Multiple Attenuation for Shallow-Water Surveys

Notes on old challenges and new opportunities


Challenges are reviewed for multiple-attenuation workflows for shallow-water surveys, including the 3D surfacerelated multiple elimination (3D SRME) workflow as well as workflows that combine wavefield extrapolation and 3D SRME. A proposed workflow improves on 3D SRME results for shallow-water surveys while aiming to remove all surfacerelated multiples rather than just a subset from those multiples. The key step in this workflow is a 3D SRME prediction of freesurface multiples using two input data sets — the recorded data and another data set preprocessed to remove a subset of waterlayer- related multiples. This approach reduces some of the amplitude distortions in the SRME model and leads to overall improvement in results. Properties of the proposed workflow are illustrated with data from two shallow-water surveys acquired in the North Sea with multimeasurement steamers. Processing of the densely sampled 3D shot gathers obtained by joint interpolation and deghosting using the multimeasurement data provides more accurate wavefield extrapolation, better constrained adaptive subtraction, and overall better multiple-attenuation results than processing data from each streamer independently.

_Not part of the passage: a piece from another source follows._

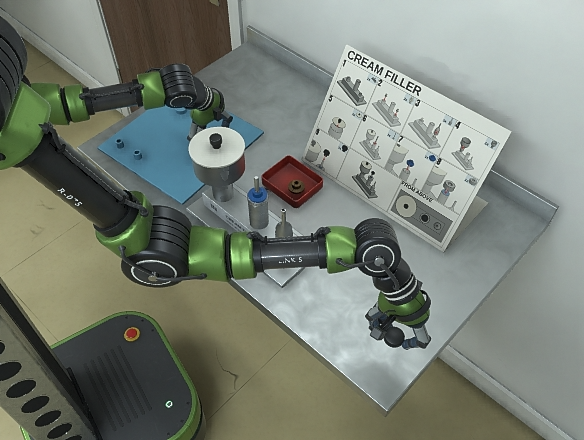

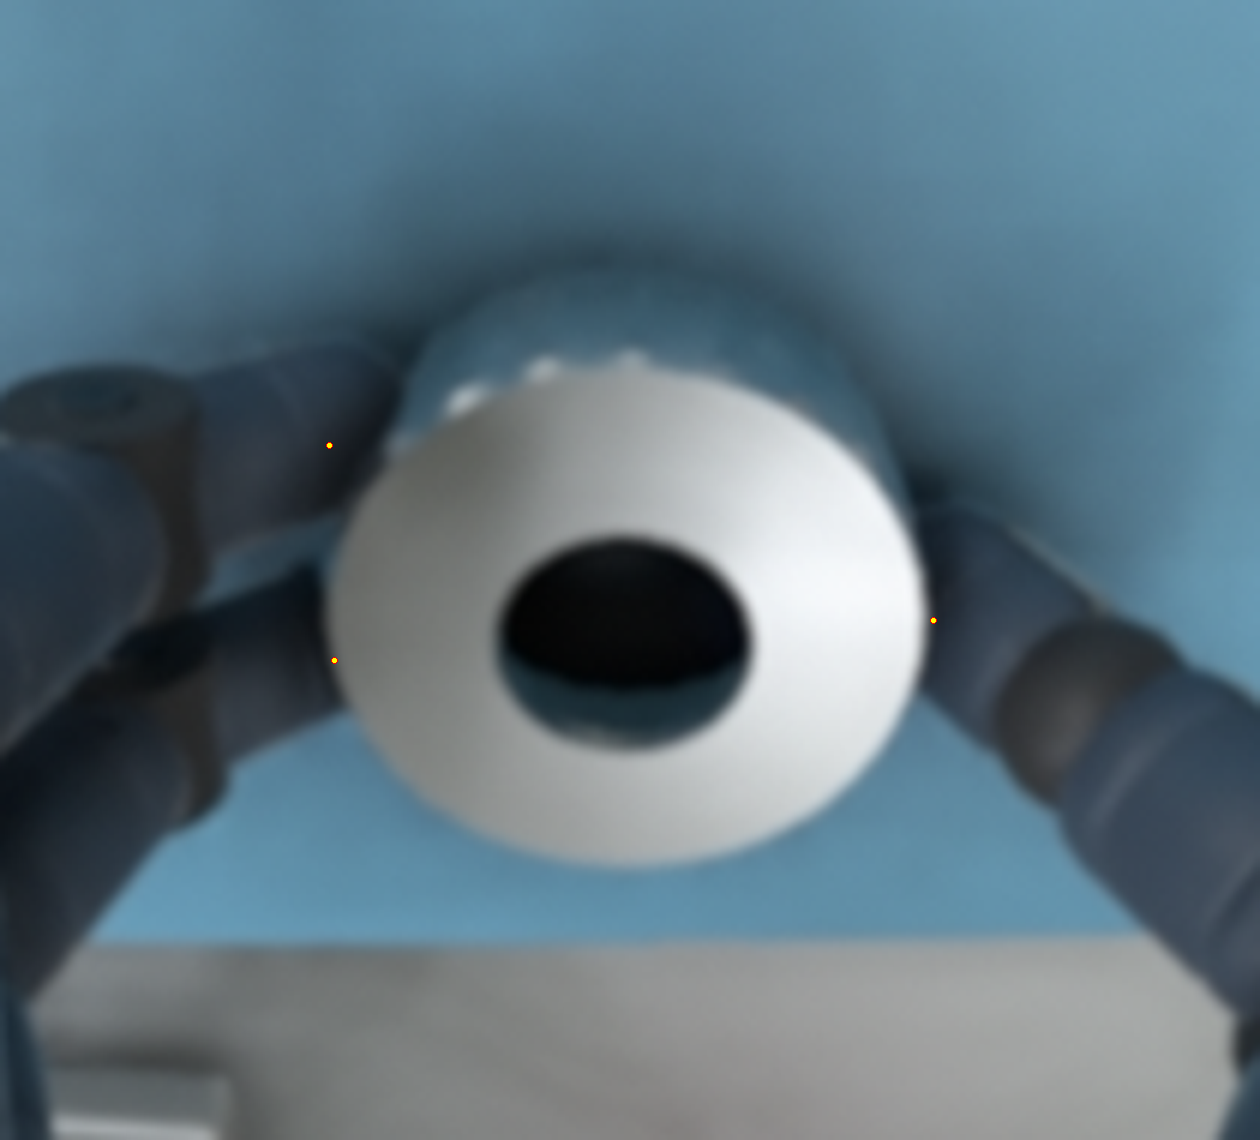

Industry-standard processing for marine seismic data typically includes attenuation of free-surface multiples with 3D surface-related multiple elimination (SRME), a method consisting of data-driven prediction of multiples followed by adaptive subtraction (Verschuur, 2012). Accurate attenuation, or separation, of free-surface multiples is needed before predicting internal multiples with data-driven methods and before imaging/inversion of primaries. Generally, applications that motivate the acquisition and processing of broadband seismic data also imply high expectations for accurate removal of freesurface multiples.

The 3D SRME method performs well when sampling and data-conditioning requirements are met (Dragoset et al., 2010). However, 3D SRME faces several challenges in shallow-water surveys. The two main challenges specific to such surveys are the reconstruction of seismic traces at offsets smaller than the nearest offset and the adaptive subtraction of the predicted multiples. For the purposes of our discussion, we will consider as “shallow water” the areas in a survey where water depth is less than about 200 m. For typical acquisition geometries, such water depths correlate broadly with the transition from successful to marginal results when processing data with standard 3D SRME.

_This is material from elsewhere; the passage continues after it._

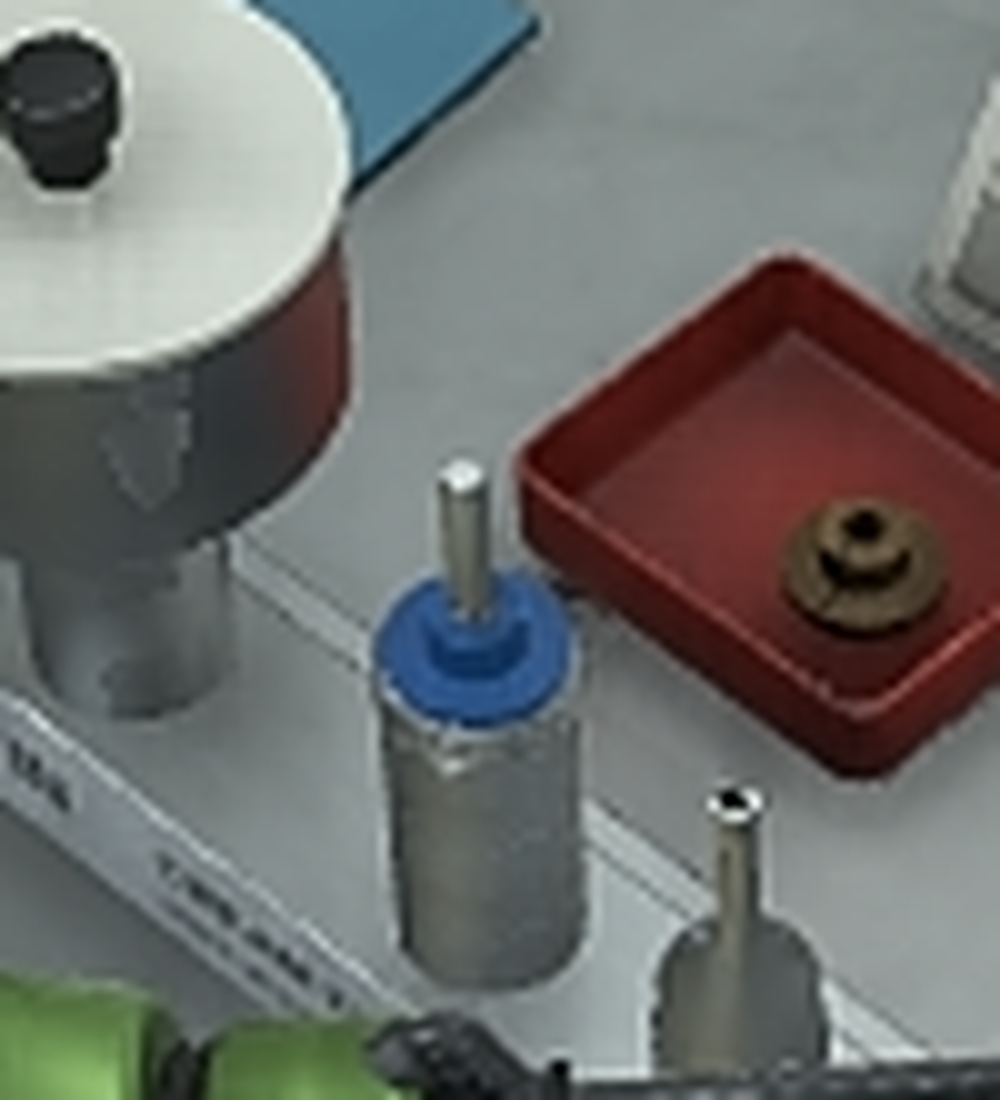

In shallow-water surveys, methods based on wavefield extrapolation are often successful (Lokshtanov, 2001; Verschuur, 2012; Wang et al., 2014) in removing a class of high-amplitude multiples that has bounces (e.g., reflections, refractions, diffractions) on the water bottom. Figure 1 provides decompositions of free-surface-related and water-layer-related multiples into subsets, including the subset of multiples modeled by wavefield-extrapolation methods (water-layer multiples with bounces in the water layer on the shot or receiver side, i.e., WLM-SL-LS, with the notation introduced in Figure 1).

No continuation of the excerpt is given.